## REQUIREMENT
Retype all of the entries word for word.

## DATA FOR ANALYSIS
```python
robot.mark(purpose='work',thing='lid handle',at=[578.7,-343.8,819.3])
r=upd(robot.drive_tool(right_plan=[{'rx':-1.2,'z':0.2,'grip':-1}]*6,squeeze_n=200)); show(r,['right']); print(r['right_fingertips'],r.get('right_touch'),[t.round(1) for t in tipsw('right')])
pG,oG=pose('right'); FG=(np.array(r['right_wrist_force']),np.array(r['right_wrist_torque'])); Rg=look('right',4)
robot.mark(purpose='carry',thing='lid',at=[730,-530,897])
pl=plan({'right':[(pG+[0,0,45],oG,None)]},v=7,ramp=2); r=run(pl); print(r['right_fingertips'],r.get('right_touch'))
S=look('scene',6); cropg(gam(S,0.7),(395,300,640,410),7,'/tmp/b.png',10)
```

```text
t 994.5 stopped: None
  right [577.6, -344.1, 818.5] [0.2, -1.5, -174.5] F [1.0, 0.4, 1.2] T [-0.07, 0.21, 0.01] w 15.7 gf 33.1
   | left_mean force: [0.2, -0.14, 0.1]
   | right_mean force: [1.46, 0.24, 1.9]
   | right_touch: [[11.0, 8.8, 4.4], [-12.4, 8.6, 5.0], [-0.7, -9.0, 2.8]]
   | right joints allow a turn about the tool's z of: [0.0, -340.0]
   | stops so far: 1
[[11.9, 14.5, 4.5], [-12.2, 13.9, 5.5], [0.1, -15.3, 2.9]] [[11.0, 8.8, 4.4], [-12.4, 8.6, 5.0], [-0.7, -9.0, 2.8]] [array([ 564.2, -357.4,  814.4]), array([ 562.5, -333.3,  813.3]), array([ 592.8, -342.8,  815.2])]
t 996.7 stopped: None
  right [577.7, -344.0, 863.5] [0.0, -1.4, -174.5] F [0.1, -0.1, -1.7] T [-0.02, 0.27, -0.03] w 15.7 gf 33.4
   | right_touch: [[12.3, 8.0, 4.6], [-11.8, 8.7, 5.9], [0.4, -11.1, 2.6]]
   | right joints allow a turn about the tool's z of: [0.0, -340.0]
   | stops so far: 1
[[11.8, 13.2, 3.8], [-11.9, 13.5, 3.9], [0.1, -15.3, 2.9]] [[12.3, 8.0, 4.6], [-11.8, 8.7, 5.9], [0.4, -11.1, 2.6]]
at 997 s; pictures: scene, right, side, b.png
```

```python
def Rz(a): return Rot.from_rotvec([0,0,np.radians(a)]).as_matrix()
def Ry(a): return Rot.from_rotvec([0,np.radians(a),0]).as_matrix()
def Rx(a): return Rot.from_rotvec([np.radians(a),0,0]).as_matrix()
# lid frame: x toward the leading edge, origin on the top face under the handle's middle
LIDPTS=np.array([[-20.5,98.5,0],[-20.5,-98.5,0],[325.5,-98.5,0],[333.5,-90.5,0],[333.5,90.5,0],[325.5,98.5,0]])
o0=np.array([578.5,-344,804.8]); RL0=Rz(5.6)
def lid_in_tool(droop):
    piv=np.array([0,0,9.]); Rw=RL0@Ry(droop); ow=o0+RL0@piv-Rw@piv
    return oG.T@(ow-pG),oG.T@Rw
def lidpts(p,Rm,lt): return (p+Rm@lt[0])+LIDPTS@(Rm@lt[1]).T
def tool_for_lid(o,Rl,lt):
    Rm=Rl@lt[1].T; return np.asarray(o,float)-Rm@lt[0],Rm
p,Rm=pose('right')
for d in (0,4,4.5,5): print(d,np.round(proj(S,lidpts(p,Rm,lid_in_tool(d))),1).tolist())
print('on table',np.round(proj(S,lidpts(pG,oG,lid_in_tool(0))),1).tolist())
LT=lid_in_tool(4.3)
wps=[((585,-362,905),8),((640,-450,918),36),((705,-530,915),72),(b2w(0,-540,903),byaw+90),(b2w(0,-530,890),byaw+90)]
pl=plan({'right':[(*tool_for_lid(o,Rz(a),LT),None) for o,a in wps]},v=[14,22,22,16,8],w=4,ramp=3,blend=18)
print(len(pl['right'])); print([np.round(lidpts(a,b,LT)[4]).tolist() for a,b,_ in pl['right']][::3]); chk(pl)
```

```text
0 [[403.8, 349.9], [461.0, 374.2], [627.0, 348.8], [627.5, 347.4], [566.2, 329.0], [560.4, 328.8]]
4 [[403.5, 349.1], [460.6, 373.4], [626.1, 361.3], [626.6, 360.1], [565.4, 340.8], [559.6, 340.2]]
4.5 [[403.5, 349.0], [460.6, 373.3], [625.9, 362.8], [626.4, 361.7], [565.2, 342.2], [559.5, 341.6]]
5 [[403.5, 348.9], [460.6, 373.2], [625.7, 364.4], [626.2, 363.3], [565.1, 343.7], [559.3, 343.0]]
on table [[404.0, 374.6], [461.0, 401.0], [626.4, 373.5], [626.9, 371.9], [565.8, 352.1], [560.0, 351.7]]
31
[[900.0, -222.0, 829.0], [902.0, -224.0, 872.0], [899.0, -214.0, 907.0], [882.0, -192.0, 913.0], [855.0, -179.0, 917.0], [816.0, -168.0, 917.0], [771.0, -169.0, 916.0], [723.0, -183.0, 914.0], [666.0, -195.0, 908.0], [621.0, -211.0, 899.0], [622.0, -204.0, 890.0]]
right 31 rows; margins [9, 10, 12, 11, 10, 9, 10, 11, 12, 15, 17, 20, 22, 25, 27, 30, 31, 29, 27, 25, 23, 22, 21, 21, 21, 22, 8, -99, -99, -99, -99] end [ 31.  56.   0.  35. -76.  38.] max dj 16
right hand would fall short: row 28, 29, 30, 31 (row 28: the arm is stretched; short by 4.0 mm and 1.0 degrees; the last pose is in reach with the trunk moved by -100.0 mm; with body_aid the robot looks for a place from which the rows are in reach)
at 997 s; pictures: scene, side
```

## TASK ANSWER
```python
robot.mark(purpose='work',thing='lid handle',at=[578.7,-343.8,819.3])
r=upd(robot.drive_tool(right_plan=[{'rx':-1.2,'z':0.2,'grip':-1}]*6,squeeze_n=200)); show(r,['right']); print(r['right_fingertips'],r.get('right_touch'),[t.round(1) for t in tipsw('right')])
pG,oG=pose('right'); FG=(np.array(r['right_wrist_force']),np.array(r['right_wrist_torque'])); Rg=look('right',4)
robot.mark(purpose='carry',thing='lid',at=[730,-530,897])
pl=plan({'right':[(pG+[0,0,45],oG,None)]},v=7,ramp=2); r=run(pl); print(r['right_fingertips'],r.get('right_touch'))
S=look('scene',6); cropg(gam(S,0.7),(395,300,640,410),7,'/tmp/b.png',10)
```

```text
t 994.5 stopped: None
  right [577.6, -344.1, 818.5] [0.2, -1.5, -174.5] F [1.0, 0.4, 1.2] T [-0.07, 0.21, 0.01] w 15.7 gf 33.1
   | left_mean force: [0.2, -0.14, 0.1]
   | right_mean force: [1.46, 0.24, 1.9]
   | right_touch: [[11.0, 8.8, 4.4], [-12.4, 8.6, 5.0], [-0.7, -9.0, 2.8]]
   | right joints allow a turn about the tool's z of: [0.0, -340.0]
   | stops so far: 1
[[11.9, 14.5, 4.5], [-12.2, 13.9, 5.5], [0.1, -15.3, 2.9]] [[11.0, 8.8, 4.4], [-12.4, 8.6, 5.0], [-0.7, -9.0, 2.8]] [array([ 564.2, -357.4,  814.4]), array([ 562.5, -333.3,  813.3]), array([ 592.8, -342.8,  815.2])]
t 996.7 stopped: None
  right [577.7, -344.0, 863.5] [0.0, -1.4, -174.5] F [0.1, -0.1, -1.7] T [-0.02, 0.27, -0.03] w 15.7 gf 33.4
   | right_touch: [[12.3, 8.0, 4.6], [-11.8, 8.7, 5.9], [0.4, -11.1, 2.6]]
   | right joints allow a turn about the tool's z of: [0.0, -340.0]
   | stops so far: 1
[[11.8, 13.2, 3.8], [-11.9, 13.5, 3.9], [0.1, -15.3, 2.9]] [[12.3, 8.0, 4.6], [-11.8, 8.7, 5.9], [0.4, -11.1, 2.6]]
at 997 s; pictures: scene, right, side, b.png
```

```python
def Rz(a): return Rot.from_rotvec([0,0,np.radians(a)]).as_matrix()
def Ry(a): return Rot.from_rotvec([0,np.radians(a),0]).as_matrix()
def Rx(a): return Rot.from_rotvec([np.radians(a),0,0]).as_matrix()
# lid frame: x toward the leading edge, origin on the top face under the handle's middle
LIDPTS=np.array([[-20.5,98.5,0],[-20.5,-98.5,0],[325.5,-98.5,0],[333.5,-90.5,0],[333.5,90.5,0],[325.5,98.5,0]])
o0=np.array([578.5,-344,804.8]); RL0=Rz(5.6)
def lid_in_tool(droop):
    piv=np.array([0,0,9.]); Rw=RL0@Ry(droop); ow=o0+RL0@piv-Rw@piv
    return oG.T@(ow-pG),oG.T@Rw
def lidpts(p,Rm,lt): return (p+Rm@lt[0])+LIDPTS@(Rm@lt[1]).T
def tool_for_lid(o,Rl,lt):
    Rm=Rl@lt[1].T; return np.asarray(o,float)-Rm@lt[0],Rm
p,Rm=pose('right')
for d in (0,4,4.5,5): print(d,np.round(proj(S,lidpts(p,Rm,lid_in_tool(d))),1).tolist())
print('on table',np.round(proj(S,lidpts(pG,oG,lid_in_tool(0))),1).tolist())
LT=lid_in_tool(4.3)
wps=[((585,-362,905),8),((640,-450,918),36),((705,-530,915),72),(b2w(0,-540,903),byaw+90),(b2w(0,-530,890),byaw+90)]
pl=plan({'right':[(*tool_for_lid(o,Rz(a),LT),None) for o,a in wps]},v=[14,22,22,16,8],w=4,ramp=3,blend=18)
print(len(pl['right'])); print([np.round(lidpts(a,b,LT)[4]).tolist() for a,b,_ in pl['right']][::3]); chk(pl)
```

```text
0 [[403.8, 349.9], [461.0, 374.2], [627.0, 348.8], [627.5, 347.4], [566.2, 329.0], [560.4, 328.8]]
4 [[403.5, 349.1], [460.6, 373.4], [626.1, 361.3], [626.6, 360.1], [565.4, 340.8], [559.6, 340.2]]
4.5 [[403.5, 349.0], [460.6, 373.3], [625.9, 362.8], [626.4, 361.7], [565.2, 342.2], [559.5, 341.6]]
5 [[403.5, 348.9], [460.6, 373.2], [625.7, 364.4], [626.2, 363.3], [565.1, 343.7], [559.3, 343.0]]
on table [[404.0, 374.6], [461.0, 401.0], [626.4, 373.5], [626.9, 371.9], [565.8, 352.1], [560.0, 351.7]]
31
[[900.0, -222.0, 829.0], [902.0, -224.0, 872.0], [899.0, -214.0, 907.0], [882.0, -192.0, 913.0], [855.0, -179.0, 917.0], [816.0, -168.0, 917.0], [771.0, -169.0, 916.0], [723.0, -183.0, 914.0], [666.0, -195.0, 908.0], [621.0, -211.0, 899.0], [622.0, -204.0, 890.0]]
right 31 rows; margins [9, 10, 12, 11, 10, 9, 10, 11, 12, 15, 17, 20, 22, 25, 27, 30, 31, 29, 27, 25, 23, 22, 21, 21, 21, 22, 8, -99, -99, -99, -99] end [ 31.  56.   0.  35. -76.  38.] max dj 16
right hand would fall short: row 28, 29, 30, 31 (row 28: the arm is stretched; short by 4.0 mm and 1.0 degrees; the last pose is in reach with the trunk moved by -100.0 mm; with body_aid the robot looks for a place from which the rows are in reach)
at 997 s; pictures: scene, side
```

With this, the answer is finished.